Health and Safety


Health and Safety of Spray Foam Insulation

Spray foam insulation, or SPF, has been used regularly in both residential and commercial buildings since the 1970s, so we now have more than thirty years of performance data and scientific testing to analyze when determining the health and safety of this material. As a result, experts agree spray foam is safe and chemically inert if it is:

  1. Properly applied
  2. Once fully cured

Proper Spray Foam Application

With spray foam—as with many engineered construction materials—it’s important to do your research, find a reputable manufacturer and products, and use only a qualified, trained, and certified applicator. An experienced professional knows how to take the right precautions so the installation process is safe, done properly, and the spray foam cures thoroughly before anyone without PPE inhabits the space.

Spray foam—more formally called spray polyurethane foam (SPF)—contains isocyanates, which are released during the exothermic reaction stage of application. Isocyanates have a low level of toxicity until the curing process is fully complete. Improper exposure to isocyanates can cause irritation to the eyes, gastrointestinal tract and respiratory tract. Direct skin contact can cause inflammation, and long-term exposure can cause asthma.

For these reasons, spray foam installers and other workers in the area during spray foam installation must wear the proper personalized protective equipment (PPE):

  • NIOSH-approved full-mask, or air purifiying respiratory protection
  • Chemical resistant disposable protective coverall with hood that ensures no skin is exposed
  • If working with chemicals and there is a chance they may be splashed wear impermeable protective clothing (e.g., PVC, polyethylene)
  • Fabric gloves fully coated with nitrile, neoprene, butyl, or PVC. Or cotton gloves over nitrile gloves may be used
  • Disposable over-boots with skid-resistant soles
  • Chemical resistant eye and skin protection

In addition, the workspace must be properly ventilated.

Choose Your Product Carefully

A high-quality spray foam brand will provide explicit technical instructions on how to apply and the curing time and process of their products. The curing process is unique to each specific brand, so the applicator should never deviate from the manufacturer’s specific recommendations and technical data. In addition, there can be deviations in the curing process in varying environments, depending on factors like humidity level and temperature. It is best to err on the side of too long instead of too short a time.

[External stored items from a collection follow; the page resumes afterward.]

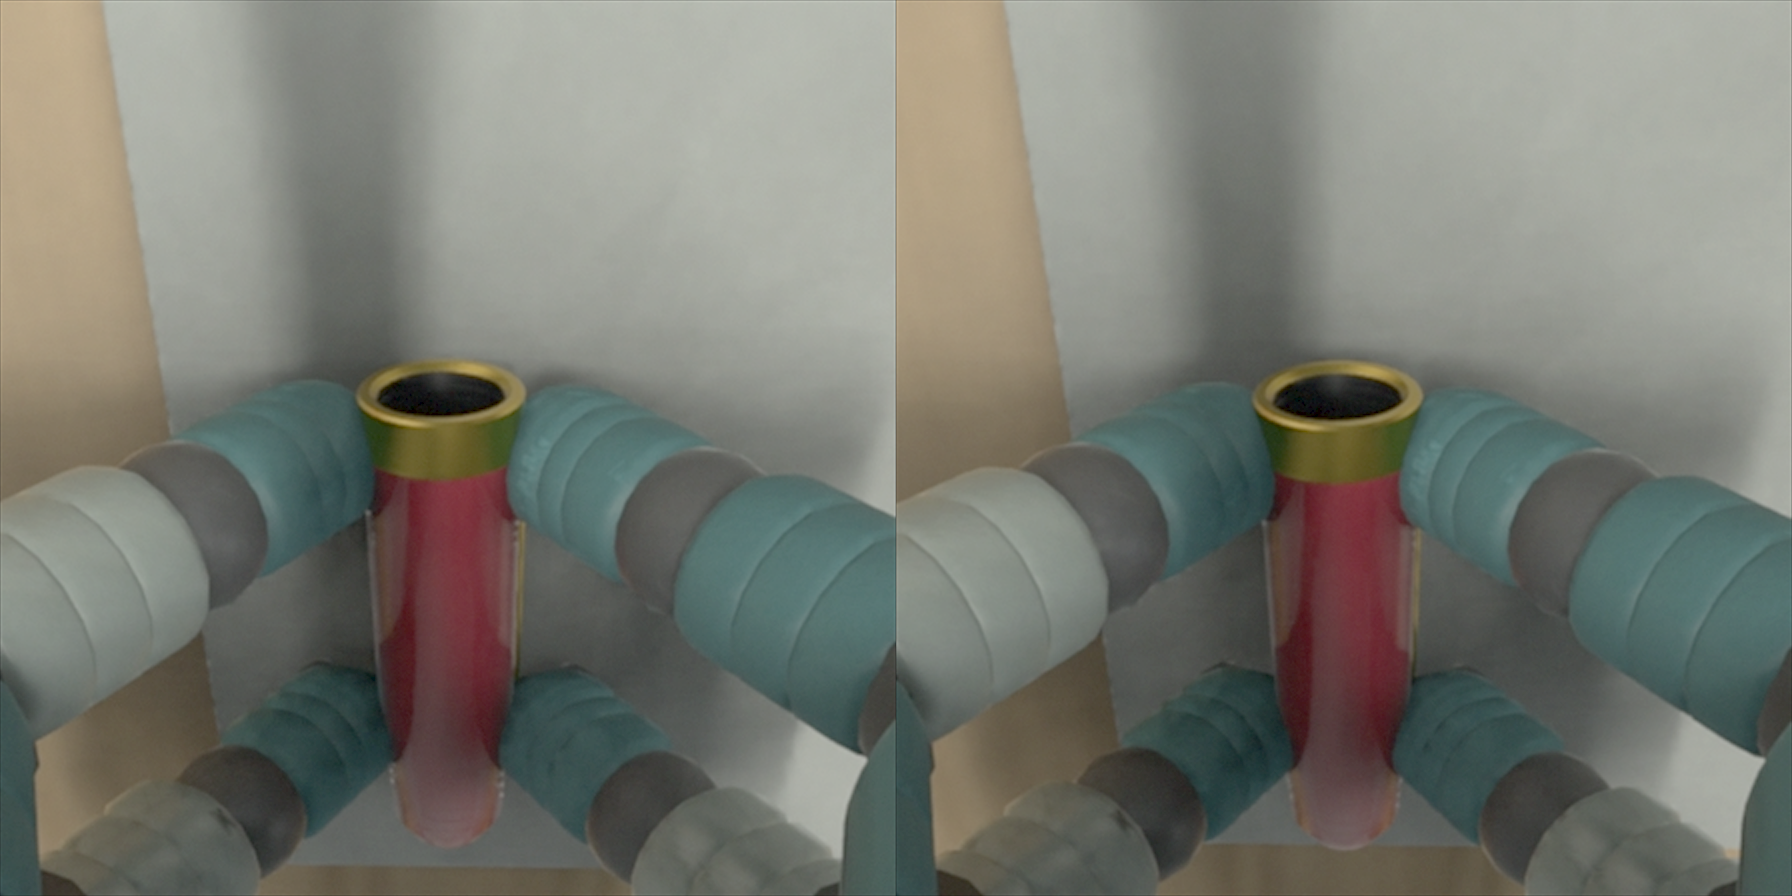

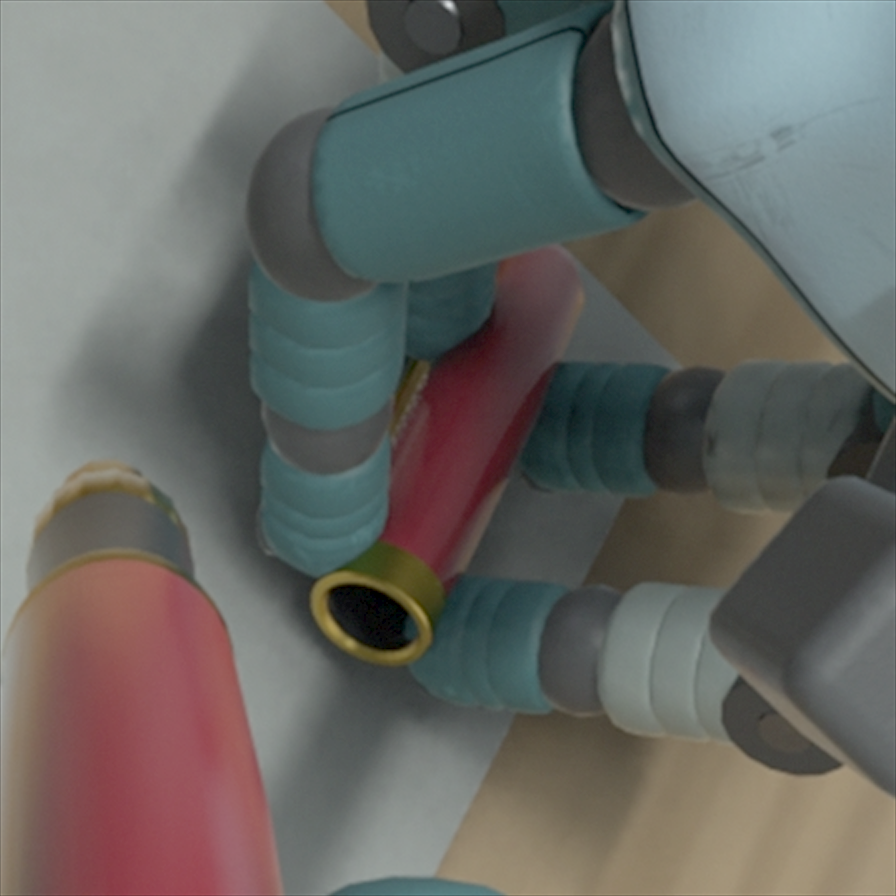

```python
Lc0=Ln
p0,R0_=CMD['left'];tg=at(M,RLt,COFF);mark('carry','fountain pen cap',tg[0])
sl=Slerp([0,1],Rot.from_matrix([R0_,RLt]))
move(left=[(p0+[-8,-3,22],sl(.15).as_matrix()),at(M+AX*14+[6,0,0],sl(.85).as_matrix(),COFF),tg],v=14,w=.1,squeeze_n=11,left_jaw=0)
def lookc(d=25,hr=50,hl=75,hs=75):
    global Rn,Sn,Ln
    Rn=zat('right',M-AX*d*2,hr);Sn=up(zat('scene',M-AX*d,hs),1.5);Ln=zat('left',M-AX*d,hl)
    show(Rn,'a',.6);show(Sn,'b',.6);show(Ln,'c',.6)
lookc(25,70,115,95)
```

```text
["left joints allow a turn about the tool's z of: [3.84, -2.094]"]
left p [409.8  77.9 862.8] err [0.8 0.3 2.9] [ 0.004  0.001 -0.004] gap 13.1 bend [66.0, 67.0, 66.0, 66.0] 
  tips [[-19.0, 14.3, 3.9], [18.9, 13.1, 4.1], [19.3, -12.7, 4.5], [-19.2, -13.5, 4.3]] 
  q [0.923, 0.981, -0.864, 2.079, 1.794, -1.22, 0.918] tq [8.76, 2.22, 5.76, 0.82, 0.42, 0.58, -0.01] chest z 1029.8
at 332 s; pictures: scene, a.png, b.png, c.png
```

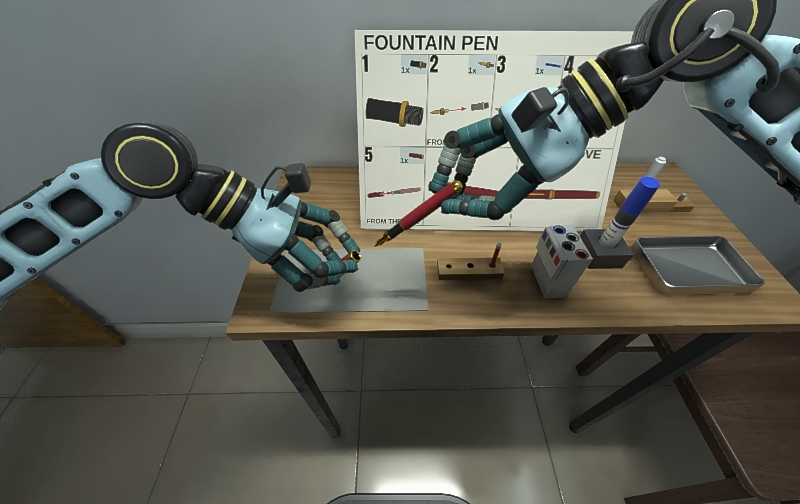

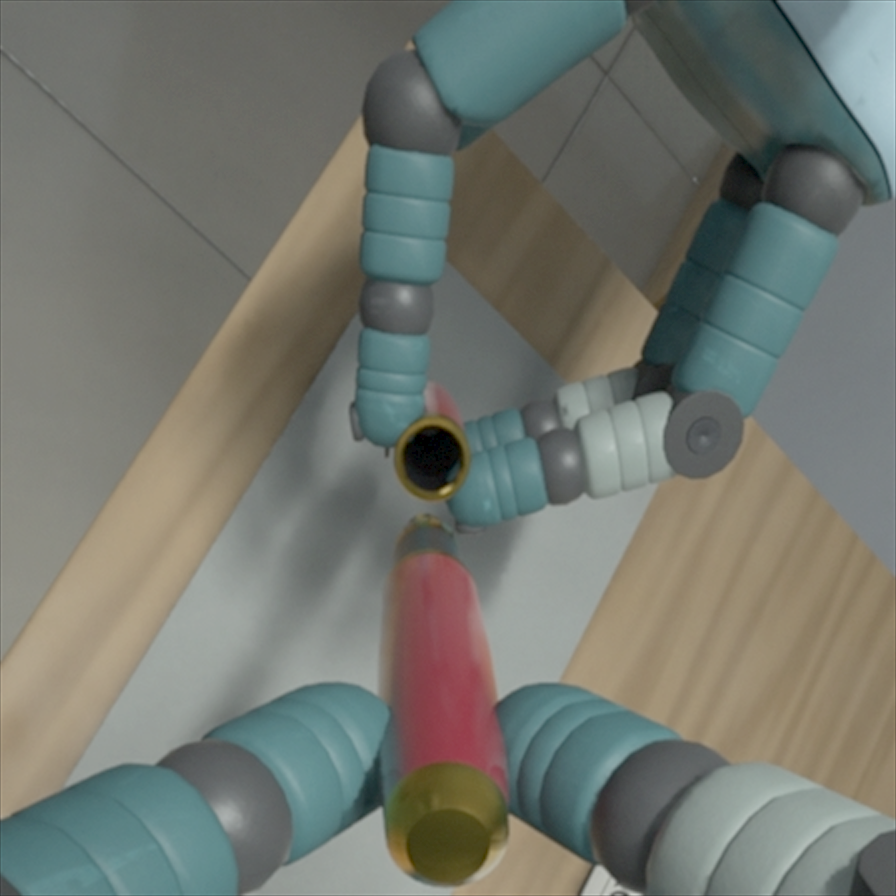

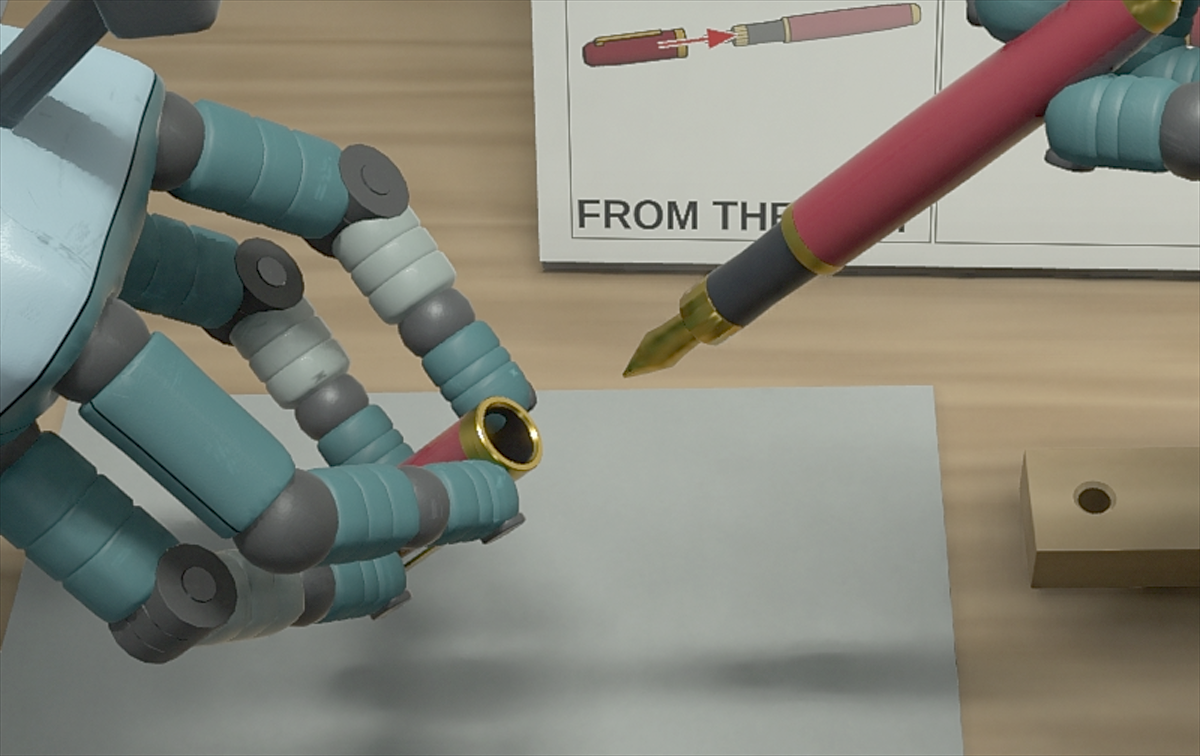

As a general estimate, the curing process usually takes from 24-72 hours, during which time SPF’s exothermic reaction is occurring, and proper ventilation, PPE, and safety precautions are mandatory. During this curing time, the space is uninhabitable.

Not D.I.Y.

It bears repeating that spray foam is not a D.I.Y. product. It should only be applied by qualified, trained, and certified applicators familiar with the brand they are applying. If application is done improperly or by an inexperienced applicator, too much SPF foam could result in uncured particles that linger beyond the normal curing time. In this situation, the uncured particles would continue to release gas and cause the space to be uninhabitable until remediated. Untrained applicators may also begin trimming/shaving before the foam is full cured gases will be released while exothermic reaction is still in process.

Trained applicators never vary the manufacturer’s suggested curing time. No human contact or habitation of the space is allowed before curing is complete. We strongly recommend choosing only trained and certified contractors to apply spray foam insulation.

SPF doesn’t contain ozone-depleting substances, and once it’s fully cured, it does not release toxic gases or leach harmful chemicals. With proper application by a qualified professional, spray foam is safe and can actually contribute to the “health” of a building by helping to prevent mold growth and contributing to the air quality of the building over its lifetime.